Leading defence and security organisation, BAE Systems has set out six criminal types responsible for money laundering around the world, to help global businesses understand the motivations and modus operandi of criminals targeting their business. The company hopes to help businesses fight the significant threat posed by financial crime.
Accounting for almost $2trn each year[1], money laundering is having an increasingly devastating effect on societies around the world. The criminals behind money laundering are finding ever more sophisticated ways of disguising their activity. Research shows that money laundering activity has a significant impact on society as it drives up property prices and increases taxes and insurance premiums while also funding other criminal activity such as the drugs trade and international terrorism.
To help businesses recognise the threats to their business, BAE Systems’ subject matter experts analysed customer data to identify the people most commonly involved in money laundering. They are:
- The Source – White collar fraudsters and organised crime gangs making illegal profit from their crimes. As a result of operating outside the law they need their money ‘cleaned’ before it can be used.
- The Leader – Leaders are clinging to power and stripping their country of wealth to line their own pockets. Their outcast status causes the Leader to resort to subterfuge to hide their funds and spend money on the things that keep them in power.
- The Bystander – Bystanders don’t facilitate crime but are happy to turn a blind eye while their mysterious client lines their pockets.
- The Watched – People on international watch lists who could either be corrupted or facilitate corruption for a price.
- The Shark – Sharks enable crime by helping move illicit funds through the banking system, profiting themselves along the way.
- The Shop Front – Legitimate-looking businesses that exist to launder money, catering specifically to criminals.
“In today’s digital world, criminals are constantly exploring new ways to find and exploit loopholes in legitimate channels to make the proceeds of crime look like legal tender. But the real issue isn’t simply the illicit money, it’s the wider impact of these criminal acts,” says Rob Horton, Head of Financial Crime Solutions EMEA at BAE Systems.

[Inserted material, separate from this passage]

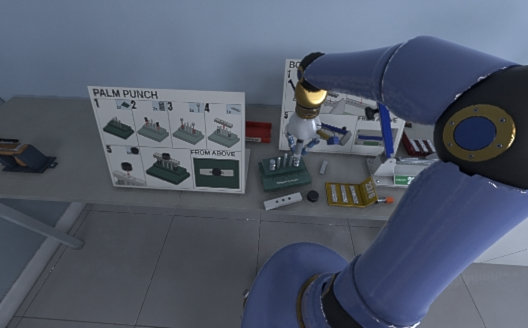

“Money laundering keeps hospitals, schools and libraries from being built as the proceeds of crime contribute nothing to the public purse. Launderers are also bending the property market, pricing first time buyers out of many cities. And the profits of money laundering are the cause of organised crime across the world, from drug trafficking and gun smuggling, to fraud and modern slavery.
The fight against money laundering needs a new era of collaboration between the financial services industry, government and technology and compliance specialists. Understanding the motivations and modus operandi of the people behind it is the critical first step. Businesses need to understand the enemies they face in order to successfully protect themselves against them.”